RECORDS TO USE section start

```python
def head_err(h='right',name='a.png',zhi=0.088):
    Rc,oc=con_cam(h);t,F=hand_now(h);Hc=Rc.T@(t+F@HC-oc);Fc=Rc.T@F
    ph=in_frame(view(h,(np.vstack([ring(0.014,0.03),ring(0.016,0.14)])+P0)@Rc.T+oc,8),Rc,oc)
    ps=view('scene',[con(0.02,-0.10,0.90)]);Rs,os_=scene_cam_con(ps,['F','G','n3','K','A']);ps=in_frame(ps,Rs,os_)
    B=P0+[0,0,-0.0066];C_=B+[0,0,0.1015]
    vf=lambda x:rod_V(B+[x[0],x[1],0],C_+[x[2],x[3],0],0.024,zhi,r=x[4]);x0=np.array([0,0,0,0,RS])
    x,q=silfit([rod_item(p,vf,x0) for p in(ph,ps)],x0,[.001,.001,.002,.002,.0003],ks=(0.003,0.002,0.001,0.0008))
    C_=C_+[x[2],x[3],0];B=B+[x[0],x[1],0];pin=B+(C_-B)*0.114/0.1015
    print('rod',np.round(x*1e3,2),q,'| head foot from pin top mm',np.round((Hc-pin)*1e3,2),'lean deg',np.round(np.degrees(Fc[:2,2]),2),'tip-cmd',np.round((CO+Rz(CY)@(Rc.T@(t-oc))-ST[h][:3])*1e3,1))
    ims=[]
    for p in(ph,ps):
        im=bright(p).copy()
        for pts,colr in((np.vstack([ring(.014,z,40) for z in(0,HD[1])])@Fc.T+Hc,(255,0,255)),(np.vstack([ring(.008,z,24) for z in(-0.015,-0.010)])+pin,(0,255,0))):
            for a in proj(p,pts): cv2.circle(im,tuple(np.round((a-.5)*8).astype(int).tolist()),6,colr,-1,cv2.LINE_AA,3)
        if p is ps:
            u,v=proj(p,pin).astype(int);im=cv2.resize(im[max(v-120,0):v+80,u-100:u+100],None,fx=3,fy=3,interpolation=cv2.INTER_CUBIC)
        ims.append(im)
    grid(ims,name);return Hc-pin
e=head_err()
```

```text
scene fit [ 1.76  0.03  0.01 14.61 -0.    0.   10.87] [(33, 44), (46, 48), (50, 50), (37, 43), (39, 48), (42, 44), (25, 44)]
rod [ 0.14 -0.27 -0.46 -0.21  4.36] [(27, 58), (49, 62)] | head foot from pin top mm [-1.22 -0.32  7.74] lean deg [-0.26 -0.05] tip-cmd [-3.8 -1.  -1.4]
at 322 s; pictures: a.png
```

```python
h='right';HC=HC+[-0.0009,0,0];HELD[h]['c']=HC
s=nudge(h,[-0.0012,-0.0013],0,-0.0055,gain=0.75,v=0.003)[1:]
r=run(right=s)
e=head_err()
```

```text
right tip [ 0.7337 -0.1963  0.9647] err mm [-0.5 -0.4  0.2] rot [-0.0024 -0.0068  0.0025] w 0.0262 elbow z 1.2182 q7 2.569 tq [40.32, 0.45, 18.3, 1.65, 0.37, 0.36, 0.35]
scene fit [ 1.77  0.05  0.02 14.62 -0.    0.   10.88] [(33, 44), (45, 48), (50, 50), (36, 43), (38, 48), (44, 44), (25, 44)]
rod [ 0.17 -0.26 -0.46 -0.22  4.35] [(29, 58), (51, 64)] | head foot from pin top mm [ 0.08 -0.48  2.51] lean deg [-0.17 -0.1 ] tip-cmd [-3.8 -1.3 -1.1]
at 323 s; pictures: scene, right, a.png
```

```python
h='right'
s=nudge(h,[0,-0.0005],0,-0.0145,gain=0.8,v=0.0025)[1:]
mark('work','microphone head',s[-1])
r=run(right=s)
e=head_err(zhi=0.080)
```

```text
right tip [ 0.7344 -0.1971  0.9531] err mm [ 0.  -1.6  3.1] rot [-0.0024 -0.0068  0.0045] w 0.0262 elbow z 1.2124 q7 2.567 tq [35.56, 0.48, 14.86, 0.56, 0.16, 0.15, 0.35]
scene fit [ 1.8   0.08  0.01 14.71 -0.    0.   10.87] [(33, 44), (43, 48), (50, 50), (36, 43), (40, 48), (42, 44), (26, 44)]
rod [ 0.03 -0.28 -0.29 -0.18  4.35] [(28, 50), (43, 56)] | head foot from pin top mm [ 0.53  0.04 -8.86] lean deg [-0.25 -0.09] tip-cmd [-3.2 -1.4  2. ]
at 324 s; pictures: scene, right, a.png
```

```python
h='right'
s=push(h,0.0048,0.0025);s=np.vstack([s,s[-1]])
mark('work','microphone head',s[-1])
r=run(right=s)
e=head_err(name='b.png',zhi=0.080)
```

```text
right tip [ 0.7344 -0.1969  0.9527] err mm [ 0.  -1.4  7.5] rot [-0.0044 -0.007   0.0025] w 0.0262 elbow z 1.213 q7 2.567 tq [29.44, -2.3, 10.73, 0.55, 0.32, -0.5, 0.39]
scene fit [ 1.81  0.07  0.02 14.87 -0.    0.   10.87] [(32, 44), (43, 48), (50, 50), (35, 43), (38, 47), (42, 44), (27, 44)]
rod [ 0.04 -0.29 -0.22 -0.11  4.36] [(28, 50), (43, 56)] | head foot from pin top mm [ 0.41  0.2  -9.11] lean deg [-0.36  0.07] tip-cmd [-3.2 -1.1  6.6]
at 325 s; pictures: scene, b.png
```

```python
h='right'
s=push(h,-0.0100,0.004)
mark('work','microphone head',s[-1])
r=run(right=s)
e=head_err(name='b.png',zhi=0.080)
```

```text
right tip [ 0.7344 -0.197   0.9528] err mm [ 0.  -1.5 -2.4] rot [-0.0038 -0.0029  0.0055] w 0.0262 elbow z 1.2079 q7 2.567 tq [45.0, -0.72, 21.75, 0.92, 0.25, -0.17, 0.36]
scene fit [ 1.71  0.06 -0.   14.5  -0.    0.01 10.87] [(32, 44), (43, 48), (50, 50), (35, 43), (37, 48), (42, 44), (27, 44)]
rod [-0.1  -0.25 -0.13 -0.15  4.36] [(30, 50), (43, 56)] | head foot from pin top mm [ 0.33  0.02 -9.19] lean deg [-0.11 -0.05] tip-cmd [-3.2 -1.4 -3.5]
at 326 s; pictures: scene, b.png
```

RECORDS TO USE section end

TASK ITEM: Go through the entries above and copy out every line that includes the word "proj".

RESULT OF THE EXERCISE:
            for a in proj(p,pts): cv2.circle(im,tuple(np.round((a-.5)*8).astype(int).tolist()),6,colr,-1,cv2.LINE_AA,3)
            u,v=proj(p,pin).astype(int);im=cv2.resize(im[max(v-120,0):v+80,u-100:u+100],None,fx=3,fy=3,interpolation=cv2.INTER_CUBIC)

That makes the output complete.